Já desperto àquela hora, Francisco Josué Miranda Sena, 39, diz que escutou "uma explosão". Sem saber do que se tratava, correu para junto da estátua de São Sebastião, fincada no alto do mirante da cidade de Mulungu, onde trabalha e cria os filhos - também arrancados da cama mais cedo pela zoada incomum.

"Achei que fosse uma bomba muito grande, placas tectônicas se desmanchando, um vulcão em Guaramiranga", diz, afogueado. Só se aquietou após descobrir o que havia sobressaltado a região inteira.

Pouco depois das 6h44min, momento preciso em que o asteroide se fragmentou, produzindo um estampido ruidoso que se fez ouvir de Canindé a Palmácia, Maria Beata, lá na sua Itapiúna, mandou uma mensagem de áudio para uma rádio local.

Assim narrou o acontecido: "Meu marido fez café. Quando nós tava sentado, partiu um negócio com uma lingueta de fogo. Tapei os ouvidos dizendo valha-me, Nossa Senhora. Eu disse: olha ali as 'tochona' de fogo, com as 'lingueta' de fogo". Do quintal da residência, no distrito de Palmatória, assegura: viu a bola de fogo cair.

Aos 65 anos e solteiro depois de uma frustração amorosa, Marcos Henrique lavava roupa na cozinha, em Pacoti. Não viu um fiapo do bólido passar acima da cabeça. Mas escutar, escutou. Nesse instante, relata, deixou as camisas e cuecas de lado e disparou rumo ao terreiro: "Pensei: caiu um avião". Não era.

Sacristão na igreja matriz de Baturité, José Augusto, 31, deu por certo que havia uma razão terrena para o ronco matutino: uma batida de caminhão. Mas desconfiou quando, já na rua, viu um amontoado de gente se perguntando sobre o que tinha acontecido, enquanto o trânsito fluía normal.

"As pessoas estavam assustadas", fala. "Quando o pessoal foi começando a publicar na internet, a gente viu que tinha caído o asteroide." Na missa, acrescenta Augusto, o padre dedicou meia dúzia de palavras para acalmar o rebanho.

Mas há quem não se importe se todo o Ceará não fala de outro assunto além do fenômeno astronômico. Escorado no batente do Bar da Mangueira, no centro de Guaramiranga, Antônio gracejou com os amigos: "Ninguém aqui na cidade escutou nada porque todo corno é mouco". Ante os protestos, remendou a piada.

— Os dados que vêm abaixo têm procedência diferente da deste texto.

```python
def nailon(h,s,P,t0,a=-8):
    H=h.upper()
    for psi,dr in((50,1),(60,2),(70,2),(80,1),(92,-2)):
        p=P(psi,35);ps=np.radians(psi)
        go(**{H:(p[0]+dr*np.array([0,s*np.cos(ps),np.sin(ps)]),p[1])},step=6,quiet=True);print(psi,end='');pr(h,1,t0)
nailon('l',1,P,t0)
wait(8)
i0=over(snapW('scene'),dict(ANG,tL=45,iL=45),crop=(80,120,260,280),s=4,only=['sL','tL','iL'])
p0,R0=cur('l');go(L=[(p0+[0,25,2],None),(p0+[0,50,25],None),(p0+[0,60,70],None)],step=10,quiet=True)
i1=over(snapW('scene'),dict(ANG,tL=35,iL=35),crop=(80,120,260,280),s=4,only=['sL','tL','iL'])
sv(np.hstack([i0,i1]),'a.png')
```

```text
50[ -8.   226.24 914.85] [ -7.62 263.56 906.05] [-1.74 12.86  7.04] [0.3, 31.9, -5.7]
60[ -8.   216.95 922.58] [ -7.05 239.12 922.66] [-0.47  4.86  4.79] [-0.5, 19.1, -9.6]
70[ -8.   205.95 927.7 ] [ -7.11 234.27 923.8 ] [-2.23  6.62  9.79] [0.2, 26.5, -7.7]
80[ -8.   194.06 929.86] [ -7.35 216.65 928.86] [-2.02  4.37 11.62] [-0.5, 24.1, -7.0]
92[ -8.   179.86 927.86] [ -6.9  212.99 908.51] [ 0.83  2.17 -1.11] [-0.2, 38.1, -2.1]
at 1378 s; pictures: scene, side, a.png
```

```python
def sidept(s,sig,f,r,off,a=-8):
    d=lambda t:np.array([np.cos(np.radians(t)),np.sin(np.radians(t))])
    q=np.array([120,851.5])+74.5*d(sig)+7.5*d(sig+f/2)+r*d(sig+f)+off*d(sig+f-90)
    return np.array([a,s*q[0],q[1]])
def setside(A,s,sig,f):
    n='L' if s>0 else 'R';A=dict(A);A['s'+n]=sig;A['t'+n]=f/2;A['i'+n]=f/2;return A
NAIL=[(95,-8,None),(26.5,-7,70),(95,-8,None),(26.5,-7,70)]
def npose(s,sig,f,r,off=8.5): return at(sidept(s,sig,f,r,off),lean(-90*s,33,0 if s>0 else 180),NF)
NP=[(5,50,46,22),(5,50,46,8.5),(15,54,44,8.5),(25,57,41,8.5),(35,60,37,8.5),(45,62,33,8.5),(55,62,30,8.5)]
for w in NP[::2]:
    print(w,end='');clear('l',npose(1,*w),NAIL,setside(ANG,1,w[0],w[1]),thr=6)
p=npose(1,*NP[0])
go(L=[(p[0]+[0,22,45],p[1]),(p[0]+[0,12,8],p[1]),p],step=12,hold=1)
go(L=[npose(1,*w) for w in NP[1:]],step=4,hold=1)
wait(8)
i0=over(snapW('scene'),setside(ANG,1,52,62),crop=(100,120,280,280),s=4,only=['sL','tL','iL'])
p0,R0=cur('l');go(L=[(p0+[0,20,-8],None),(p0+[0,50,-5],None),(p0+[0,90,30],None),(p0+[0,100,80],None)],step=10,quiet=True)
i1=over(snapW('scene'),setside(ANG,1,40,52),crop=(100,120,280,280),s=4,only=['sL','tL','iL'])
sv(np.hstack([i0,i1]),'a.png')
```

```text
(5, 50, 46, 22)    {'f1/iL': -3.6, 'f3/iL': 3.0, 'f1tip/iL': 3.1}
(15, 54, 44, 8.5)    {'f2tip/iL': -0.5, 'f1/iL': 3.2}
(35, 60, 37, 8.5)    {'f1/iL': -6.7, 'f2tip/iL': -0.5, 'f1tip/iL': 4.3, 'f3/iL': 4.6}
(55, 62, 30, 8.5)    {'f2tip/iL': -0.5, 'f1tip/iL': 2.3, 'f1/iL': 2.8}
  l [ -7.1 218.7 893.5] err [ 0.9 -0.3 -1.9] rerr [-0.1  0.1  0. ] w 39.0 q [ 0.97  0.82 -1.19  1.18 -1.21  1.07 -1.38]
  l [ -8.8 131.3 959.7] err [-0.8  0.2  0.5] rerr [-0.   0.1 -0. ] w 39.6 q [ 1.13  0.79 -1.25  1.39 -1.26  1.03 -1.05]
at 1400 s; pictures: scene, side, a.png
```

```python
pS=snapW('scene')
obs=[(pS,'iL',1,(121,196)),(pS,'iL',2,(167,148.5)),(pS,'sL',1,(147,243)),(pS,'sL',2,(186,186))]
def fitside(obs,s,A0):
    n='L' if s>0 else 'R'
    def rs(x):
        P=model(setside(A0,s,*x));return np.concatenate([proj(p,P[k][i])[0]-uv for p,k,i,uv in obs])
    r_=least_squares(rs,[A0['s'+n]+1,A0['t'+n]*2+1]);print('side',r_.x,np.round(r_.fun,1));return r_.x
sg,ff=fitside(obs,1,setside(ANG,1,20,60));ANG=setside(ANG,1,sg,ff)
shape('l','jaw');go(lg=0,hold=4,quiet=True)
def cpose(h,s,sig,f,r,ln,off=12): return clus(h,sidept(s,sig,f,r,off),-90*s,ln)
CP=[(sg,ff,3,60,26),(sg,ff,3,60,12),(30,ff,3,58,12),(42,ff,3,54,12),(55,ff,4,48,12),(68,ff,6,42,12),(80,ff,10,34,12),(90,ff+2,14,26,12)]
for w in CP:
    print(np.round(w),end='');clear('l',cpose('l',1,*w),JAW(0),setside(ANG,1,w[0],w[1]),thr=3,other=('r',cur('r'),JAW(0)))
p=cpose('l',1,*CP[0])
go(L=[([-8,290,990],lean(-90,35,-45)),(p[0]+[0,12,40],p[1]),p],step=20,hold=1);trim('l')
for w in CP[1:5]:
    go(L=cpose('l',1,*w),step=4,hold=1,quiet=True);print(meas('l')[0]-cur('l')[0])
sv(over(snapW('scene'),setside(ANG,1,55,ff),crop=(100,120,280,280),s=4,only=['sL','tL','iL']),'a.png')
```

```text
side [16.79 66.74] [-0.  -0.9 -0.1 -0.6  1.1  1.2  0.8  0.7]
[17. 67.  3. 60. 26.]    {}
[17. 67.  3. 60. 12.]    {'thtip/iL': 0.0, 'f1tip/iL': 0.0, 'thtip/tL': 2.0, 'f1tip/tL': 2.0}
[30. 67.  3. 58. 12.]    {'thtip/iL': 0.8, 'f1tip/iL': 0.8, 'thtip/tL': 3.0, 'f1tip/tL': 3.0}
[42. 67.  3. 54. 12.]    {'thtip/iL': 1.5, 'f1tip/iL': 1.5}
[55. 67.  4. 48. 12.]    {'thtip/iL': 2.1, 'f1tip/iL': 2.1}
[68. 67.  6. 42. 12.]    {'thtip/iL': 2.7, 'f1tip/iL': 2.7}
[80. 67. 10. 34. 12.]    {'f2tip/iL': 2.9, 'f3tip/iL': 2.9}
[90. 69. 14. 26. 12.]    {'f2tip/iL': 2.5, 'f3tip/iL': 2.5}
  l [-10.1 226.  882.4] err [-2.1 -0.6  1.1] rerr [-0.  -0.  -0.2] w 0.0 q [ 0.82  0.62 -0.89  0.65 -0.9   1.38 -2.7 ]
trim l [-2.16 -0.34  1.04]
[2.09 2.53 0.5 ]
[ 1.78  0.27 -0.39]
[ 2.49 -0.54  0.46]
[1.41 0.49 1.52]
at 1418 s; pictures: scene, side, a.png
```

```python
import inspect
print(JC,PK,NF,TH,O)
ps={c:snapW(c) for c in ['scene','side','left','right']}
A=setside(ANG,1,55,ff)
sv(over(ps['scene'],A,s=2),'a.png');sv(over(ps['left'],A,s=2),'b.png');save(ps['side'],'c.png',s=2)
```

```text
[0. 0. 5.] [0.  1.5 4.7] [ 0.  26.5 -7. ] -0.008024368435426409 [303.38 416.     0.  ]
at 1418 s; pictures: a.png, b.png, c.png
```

"Olha, agora falando sério", começou, em tom conspiratório. "Isso aí não tem nada a ver com asteroide. Tem uma explicação. Foi um voo naval, caças da Suécia comprados pelo Brasil que partiram de uma base e passaram por aqui, romperam a barreira do som. O estrondo foi imenso."

Perguntei se podia provar sua teoria. "Falei com uma pessoa. É bom investigar, mas esse assunto pertence ao estado-maior, tenha cuidado." Depois, cochichando: "Foi um impacto supersônico, é uma questão de Física, você sabe. Eu poderia explicar, mas já falei muito. Pesquise o assunto". Quando lhe perguntei o nome, despistou: "Não posso dizer meu nome completo, isso também é segredo".

Já a aposentada Aldenira Lopes, 67, não se deixou surpreender pelo acontecimento. Enquanto o asteroide cruzava o tempo, punha-se a varrer o quintal, em Mulungu. "Pensei que fosse um pau caindo na casa do vizinho", abrevia sua reação.

Quando questionada se tinha se espantado com o evento, responde: "Não fiquei assustada, não. Continuei a varrer. Disseram até que era o fim do mundo, mas eu acredito em Deus".